Buying a House: Do Traditional Rules of Thumb Still Apply?
By: Brian O'Connor · November 20, 2024 · Reading Time: 4 minutes
Rules of thumb exist to simplify complicated decisions. And the homebuying process is chock full of them. But times change, and sometimes faster than rules of thumb can keep up. Today we take a look at three of the classics related to buying a home – the 20% down payment, what makes for a sufficient credit score, and the max percentage of income to spend on housing – to see how they hold up in today’s housing market.
A Wild Ride in Housing
In 2000, the median home price was $137,000. It has since more than tripled, increasing to $423,000 in July 2024. (For context, median household income has grown by roughly 15% during the same time period.) A big driver of housing costs is inventory – that is, the number of homes for sale. That peaked at more than 4 million in July 2007. And after the housing market crashed in 2007, inventory withered, landing at around 1.3 million homes in July 2024. (If you want to learn more about how the cost of housing became so crushing, we recommend this podcast from the New York Times.)

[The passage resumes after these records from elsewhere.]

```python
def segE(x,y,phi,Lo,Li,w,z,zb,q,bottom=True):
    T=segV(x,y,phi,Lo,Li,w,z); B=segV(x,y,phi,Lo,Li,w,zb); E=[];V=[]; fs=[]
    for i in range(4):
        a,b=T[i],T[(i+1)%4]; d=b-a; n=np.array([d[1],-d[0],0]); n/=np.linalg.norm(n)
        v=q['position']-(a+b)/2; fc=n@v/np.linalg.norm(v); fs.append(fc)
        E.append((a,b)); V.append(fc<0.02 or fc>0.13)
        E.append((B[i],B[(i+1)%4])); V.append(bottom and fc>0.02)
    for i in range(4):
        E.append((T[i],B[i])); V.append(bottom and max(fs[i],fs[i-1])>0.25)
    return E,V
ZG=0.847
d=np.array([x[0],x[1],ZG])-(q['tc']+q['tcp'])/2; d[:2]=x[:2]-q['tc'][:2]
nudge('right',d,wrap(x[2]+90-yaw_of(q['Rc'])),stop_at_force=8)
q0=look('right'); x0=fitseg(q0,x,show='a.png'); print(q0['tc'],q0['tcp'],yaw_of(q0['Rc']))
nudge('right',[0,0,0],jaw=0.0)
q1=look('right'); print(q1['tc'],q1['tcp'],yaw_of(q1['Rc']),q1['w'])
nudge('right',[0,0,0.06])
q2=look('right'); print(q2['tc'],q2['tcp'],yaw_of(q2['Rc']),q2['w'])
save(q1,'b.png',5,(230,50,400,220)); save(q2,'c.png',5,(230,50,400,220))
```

Interest rates have further complicated things. In the COVID era, the Federal Reserve slashed its key interest rate to support the struggling economy. That caused mortgage rates to fall to their lowest point since 1971. After the Fed began jacking up rates to fight breakaway inflation, mortgage rates whiplashed back up, reaching a high of 7.79% in October 2023.
How Times – and Prices – Have Changed the Rules of Thumb
That’s quite a wild ride. And plugging some numbers into the SoFi mortgage calculator puts things into even realer terms. Buying a median price home in January 2000 would have cost $137,000. Making a 20% down payment would’ve required $27,400. And landing an average mortgage rate for the time, around 7%, would have resulted in a $729 monthly mortgage payment, including principal and interest.
Fast forward to May 2024: A 20% down payment on the median price home, $423,000, would require $84,600. And with a mortgage interest rate around 7%, the average this spring, your monthly payment would be roughly $2,250. Ouch.
With that, let’s step back and reevaluate some rules of thumb for today’s market:
Rule of thumb: The 20% down payment
There are plenty of good reasons to make a 20% down payment. The most compelling of them is that it frees you from having to pay for private mortgage insurance, which can cost 0.5% to 1.5% of your loan amount. A 20% down payment may also net you a lower interest rate. And both of those can translate into a lower monthly payment.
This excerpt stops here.